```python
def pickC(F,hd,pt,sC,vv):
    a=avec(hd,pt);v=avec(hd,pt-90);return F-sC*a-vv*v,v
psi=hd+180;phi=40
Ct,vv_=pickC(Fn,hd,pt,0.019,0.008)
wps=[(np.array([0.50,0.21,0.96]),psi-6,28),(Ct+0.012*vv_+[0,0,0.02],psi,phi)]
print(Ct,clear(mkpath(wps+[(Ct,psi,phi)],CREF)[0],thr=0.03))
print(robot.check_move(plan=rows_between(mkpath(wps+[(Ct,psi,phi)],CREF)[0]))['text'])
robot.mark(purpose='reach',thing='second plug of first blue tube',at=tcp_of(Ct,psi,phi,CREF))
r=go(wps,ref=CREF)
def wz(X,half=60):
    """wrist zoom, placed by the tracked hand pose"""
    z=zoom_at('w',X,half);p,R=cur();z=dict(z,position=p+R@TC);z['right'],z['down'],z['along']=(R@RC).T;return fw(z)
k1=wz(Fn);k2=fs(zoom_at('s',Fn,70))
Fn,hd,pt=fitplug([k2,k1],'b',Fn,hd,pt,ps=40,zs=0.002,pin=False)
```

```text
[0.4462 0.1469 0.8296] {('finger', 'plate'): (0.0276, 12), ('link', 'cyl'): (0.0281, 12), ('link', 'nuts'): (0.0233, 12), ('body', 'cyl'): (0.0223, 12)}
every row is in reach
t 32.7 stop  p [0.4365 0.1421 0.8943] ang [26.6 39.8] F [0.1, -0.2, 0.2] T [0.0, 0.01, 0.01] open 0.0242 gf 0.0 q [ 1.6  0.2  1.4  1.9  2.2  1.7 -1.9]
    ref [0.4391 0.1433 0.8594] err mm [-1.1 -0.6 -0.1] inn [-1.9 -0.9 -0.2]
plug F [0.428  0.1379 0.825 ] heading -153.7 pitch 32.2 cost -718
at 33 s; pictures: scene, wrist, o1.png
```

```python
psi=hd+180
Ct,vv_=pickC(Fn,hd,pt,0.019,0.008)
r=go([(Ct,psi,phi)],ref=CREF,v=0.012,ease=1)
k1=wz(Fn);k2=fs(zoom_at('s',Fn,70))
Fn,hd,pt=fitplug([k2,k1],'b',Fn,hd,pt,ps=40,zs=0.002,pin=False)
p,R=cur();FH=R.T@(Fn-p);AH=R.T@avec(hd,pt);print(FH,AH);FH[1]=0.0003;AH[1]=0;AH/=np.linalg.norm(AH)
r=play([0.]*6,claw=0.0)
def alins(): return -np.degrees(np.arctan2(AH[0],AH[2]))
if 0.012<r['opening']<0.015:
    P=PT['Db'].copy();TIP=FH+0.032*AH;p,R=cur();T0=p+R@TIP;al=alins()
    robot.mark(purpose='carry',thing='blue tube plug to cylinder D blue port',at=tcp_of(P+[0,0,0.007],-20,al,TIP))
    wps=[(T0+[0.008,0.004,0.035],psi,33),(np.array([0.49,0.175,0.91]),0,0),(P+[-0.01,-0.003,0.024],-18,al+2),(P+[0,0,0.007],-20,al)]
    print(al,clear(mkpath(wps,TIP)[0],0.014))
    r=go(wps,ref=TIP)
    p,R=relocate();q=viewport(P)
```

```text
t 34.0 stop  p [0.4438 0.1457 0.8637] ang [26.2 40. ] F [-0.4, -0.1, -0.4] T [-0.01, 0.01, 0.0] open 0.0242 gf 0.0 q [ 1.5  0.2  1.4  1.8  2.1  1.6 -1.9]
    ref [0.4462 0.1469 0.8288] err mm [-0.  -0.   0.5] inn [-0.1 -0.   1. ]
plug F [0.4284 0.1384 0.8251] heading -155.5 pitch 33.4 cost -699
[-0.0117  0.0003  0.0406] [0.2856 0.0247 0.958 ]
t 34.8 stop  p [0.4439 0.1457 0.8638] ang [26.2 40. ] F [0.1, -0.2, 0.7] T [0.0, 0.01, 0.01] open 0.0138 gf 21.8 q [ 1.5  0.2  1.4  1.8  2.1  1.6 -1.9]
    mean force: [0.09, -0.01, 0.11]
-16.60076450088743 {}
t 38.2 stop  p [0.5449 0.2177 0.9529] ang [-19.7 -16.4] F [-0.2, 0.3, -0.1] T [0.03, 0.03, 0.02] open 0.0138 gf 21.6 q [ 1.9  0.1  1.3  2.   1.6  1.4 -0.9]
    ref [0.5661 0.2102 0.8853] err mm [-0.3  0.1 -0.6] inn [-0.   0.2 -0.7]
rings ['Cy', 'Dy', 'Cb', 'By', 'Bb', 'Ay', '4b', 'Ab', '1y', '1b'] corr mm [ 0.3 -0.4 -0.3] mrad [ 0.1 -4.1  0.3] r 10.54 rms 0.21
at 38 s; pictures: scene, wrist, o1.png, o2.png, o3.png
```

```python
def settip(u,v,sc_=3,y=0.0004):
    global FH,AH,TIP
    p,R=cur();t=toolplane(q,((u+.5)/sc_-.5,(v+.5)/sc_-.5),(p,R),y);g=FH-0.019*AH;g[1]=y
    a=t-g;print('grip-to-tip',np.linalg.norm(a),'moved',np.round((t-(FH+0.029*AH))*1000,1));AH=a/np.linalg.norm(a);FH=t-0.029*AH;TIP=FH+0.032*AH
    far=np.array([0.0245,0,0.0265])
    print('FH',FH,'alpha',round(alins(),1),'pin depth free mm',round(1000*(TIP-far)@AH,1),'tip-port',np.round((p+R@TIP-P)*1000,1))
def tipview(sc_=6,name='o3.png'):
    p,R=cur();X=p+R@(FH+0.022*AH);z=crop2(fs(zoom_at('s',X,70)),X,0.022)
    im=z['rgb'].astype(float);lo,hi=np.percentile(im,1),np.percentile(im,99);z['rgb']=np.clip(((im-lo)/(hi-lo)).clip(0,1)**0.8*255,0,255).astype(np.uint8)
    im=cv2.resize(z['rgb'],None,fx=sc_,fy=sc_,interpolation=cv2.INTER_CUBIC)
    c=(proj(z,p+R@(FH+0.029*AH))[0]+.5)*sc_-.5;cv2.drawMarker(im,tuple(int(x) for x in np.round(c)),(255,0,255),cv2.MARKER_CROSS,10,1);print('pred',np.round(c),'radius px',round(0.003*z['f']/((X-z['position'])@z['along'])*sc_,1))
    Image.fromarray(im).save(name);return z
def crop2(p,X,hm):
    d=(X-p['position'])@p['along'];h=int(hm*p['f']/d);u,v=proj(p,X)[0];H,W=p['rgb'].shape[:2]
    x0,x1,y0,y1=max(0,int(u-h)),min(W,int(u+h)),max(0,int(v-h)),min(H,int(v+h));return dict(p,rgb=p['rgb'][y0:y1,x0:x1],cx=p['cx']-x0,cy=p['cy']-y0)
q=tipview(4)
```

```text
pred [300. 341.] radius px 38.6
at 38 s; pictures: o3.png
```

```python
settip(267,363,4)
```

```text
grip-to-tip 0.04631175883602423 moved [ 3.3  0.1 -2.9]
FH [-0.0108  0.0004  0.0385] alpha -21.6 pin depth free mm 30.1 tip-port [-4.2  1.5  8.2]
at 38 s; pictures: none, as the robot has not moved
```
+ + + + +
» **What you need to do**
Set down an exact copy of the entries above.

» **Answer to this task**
```python
def pickC(F,hd,pt,sC,vv):
    a=avec(hd,pt);v=avec(hd,pt-90);return F-sC*a-vv*v,v
psi=hd+180;phi=40
Ct,vv_=pickC(Fn,hd,pt,0.019,0.008)
wps=[(np.array([0.50,0.21,0.96]),psi-6,28),(Ct+0.012*vv_+[0,0,0.02],psi,phi)]
print(Ct,clear(mkpath(wps+[(Ct,psi,phi)],CREF)[0],thr=0.03))
print(robot.check_move(plan=rows_between(mkpath(wps+[(Ct,psi,phi)],CREF)[0]))['text'])
robot.mark(purpose='reach',thing='second plug of first blue tube',at=tcp_of(Ct,psi,phi,CREF))
r=go(wps,ref=CREF)
def wz(X,half=60):
    """wrist zoom, placed by the tracked hand pose"""
    z=zoom_at('w',X,half);p,R=cur();z=dict(z,position=p+R@TC);z['right'],z['down'],z['along']=(R@RC).T;return fw(z)
k1=wz(Fn);k2=fs(zoom_at('s',Fn,70))
Fn,hd,pt=fitplug([k2,k1],'b',Fn,hd,pt,ps=40,zs=0.002,pin=False)
```

```text
[0.4462 0.1469 0.8296] {('finger', 'plate'): (0.0276, 12), ('link', 'cyl'): (0.0281, 12), ('link', 'nuts'): (0.0233, 12), ('body', 'cyl'): (0.0223, 12)}
every row is in reach
t 32.7 stop  p [0.4365 0.1421 0.8943] ang [26.6 39.8] F [0.1, -0.2, 0.2] T [0.0, 0.01, 0.01] open 0.0242 gf 0.0 q [ 1.6  0.2  1.4  1.9  2.2  1.7 -1.9]
    ref [0.4391 0.1433 0.8594] err mm [-1.1 -0.6 -0.1] inn [-1.9 -0.9 -0.2]
plug F [0.428  0.1379 0.825 ] heading -153.7 pitch 32.2 cost -718
at 33 s; pictures: scene, wrist, o1.png
```

```python
psi=hd+180
Ct,vv_=pickC(Fn,hd,pt,0.019,0.008)
r=go([(Ct,psi,phi)],ref=CREF,v=0.012,ease=1)
k1=wz(Fn);k2=fs(zoom_at('s',Fn,70))
Fn,hd,pt=fitplug([k2,k1],'b',Fn,hd,pt,ps=40,zs=0.002,pin=False)
p,R=cur();FH=R.T@(Fn-p);AH=R.T@avec(hd,pt);print(FH,AH);FH[1]=0.0003;AH[1]=0;AH/=np.linalg.norm(AH)
r=play([0.]*6,claw=0.0)
def alins(): return -np.degrees(np.arctan2(AH[0],AH[2]))
if 0.012<r['opening']<0.015:
    P=PT['Db'].copy();TIP=FH+0.032*AH;p,R=cur();T0=p+R@TIP;al=alins()
    robot.mark(purpose='carry',thing='blue tube plug to cylinder D blue port',at=tcp_of(P+[0,0,0.007],-20,al,TIP))
    wps=[(T0+[0.008,0.004,0.035],psi,33),(np.array([0.49,0.175,0.91]),0,0),(P+[-0.01,-0.003,0.024],-18,al+2),(P+[0,0,0.007],-20,al)]
    print(al,clear(mkpath(wps,TIP)[0],0.014))
    r=go(wps,ref=TIP)
    p,R=relocate();q=viewport(P)
```

```text
t 34.0 stop  p [0.4438 0.1457 0.8637] ang [26.2 40. ] F [-0.4, -0.1, -0.4] T [-0.01, 0.01, 0.0] open 0.0242 gf 0.0 q [ 1.5  0.2  1.4  1.8  2.1  1.6 -1.9]
    ref [0.4462 0.1469 0.8288] err mm [-0.  -0.   0.5] inn [-0.1 -0.   1. ]
plug F [0.4284 0.1384 0.8251] heading -155.5 pitch 33.4 cost -699
[-0.0117  0.0003  0.0406] [0.2856 0.0247 0.958 ]
t 34.8 stop  p [0.4439 0.1457 0.8638] ang [26.2 40. ] F [0.1, -0.2, 0.7] T [0.0, 0.01, 0.01] open 0.0138 gf 21.8 q [ 1.5  0.2  1.4  1.8  2.1  1.6 -1.9]
    mean force: [0.09, -0.01, 0.11]
-16.60076450088743 {}
t 38.2 stop  p [0.5449 0.2177 0.9529] ang [-19.7 -16.4] F [-0.2, 0.3, -0.1] T [0.03, 0.03, 0.02] open 0.0138 gf 21.6 q [ 1.9  0.1  1.3  2.   1.6  1.4 -0.9]
    ref [0.5661 0.2102 0.8853] err mm [-0.3  0.1 -0.6] inn [-0.   0.2 -0.7]
rings ['Cy', 'Dy', 'Cb', 'By', 'Bb', 'Ay', '4b', 'Ab', '1y', '1b'] corr mm [ 0.3 -0.4 -0.3] mrad [ 0.1 -4.1  0.3] r 10.54 rms 0.21
at 38 s; pictures: scene, wrist, o1.png, o2.png, o3.png
```

```python
def settip(u,v,sc_=3,y=0.0004):
    global FH,AH,TIP
    p,R=cur();t=toolplane(q,((u+.5)/sc_-.5,(v+.5)/sc_-.5),(p,R),y);g=FH-0.019*AH;g[1]=y
    a=t-g;print('grip-to-tip',np.linalg.norm(a),'moved',np.round((t-(FH+0.029*AH))*1000,1));AH=a/np.linalg.norm(a);FH=t-0.029*AH;TIP=FH+0.032*AH
    far=np.array([0.0245,0,0.0265])
    print('FH',FH,'alpha',round(alins(),1),'pin depth free mm',round(1000*(TIP-far)@AH,1),'tip-port',np.round((p+R@TIP-P)*1000,1))
def tipview(sc_=6,name='o3.png'):
    p,R=cur();X=p+R@(FH+0.022*AH);z=crop2(fs(zoom_at('s',X,70)),X,0.022)
    im=z['rgb'].astype(float);lo,hi=np.percentile(im,1),np.percentile(im,99);z['rgb']=np.clip(((im-lo)/(hi-lo)).clip(0,1)**0.8*255,0,255).astype(np.uint8)
    im=cv2.resize(z['rgb'],None,fx=sc_,fy=sc_,interpolation=cv2.INTER_CUBIC)
    c=(proj(z,p+R@(FH+0.029*AH))[0]+.5)*sc_-.5;cv2.drawMarker(im,tuple(int(x) for x in np.round(c)),(255,0,255),cv2.MARKER_CROSS,10,1);print('pred',np.round(c),'radius px',round(0.003*z['f']/((X-z['position'])@z['along'])*sc_,1))
    Image.fromarray(im).save(name);return z
def crop2(p,X,hm):
    d=(X-p['position'])@p['along'];h=int(hm*p['f']/d);u,v=proj(p,X)[0];H,W=p['rgb'].shape[:2]
    x0,x1,y0,y1=max(0,int(u-h)),min(W,int(u+h)),max(0,int(v-h)),min(H,int(v+h));return dict(p,rgb=p['rgb'][y0:y1,x0:x1],cx=p['cx']-x0,cy=p['cy']-y0)
q=tipview(4)
```

```text
pred [300. 341.] radius px 38.6
at 38 s; pictures: o3.png
```

```python
settip(267,363,4)
```

```text
grip-to-tip 0.04631175883602423 moved [ 3.3  0.1 -2.9]
FH [-0.0108  0.0004  0.0385] alpha -21.6 pin depth free mm 30.1 tip-port [-4.2  1.5  8.2]
at 38 s; pictures: none, as the robot has not moved
```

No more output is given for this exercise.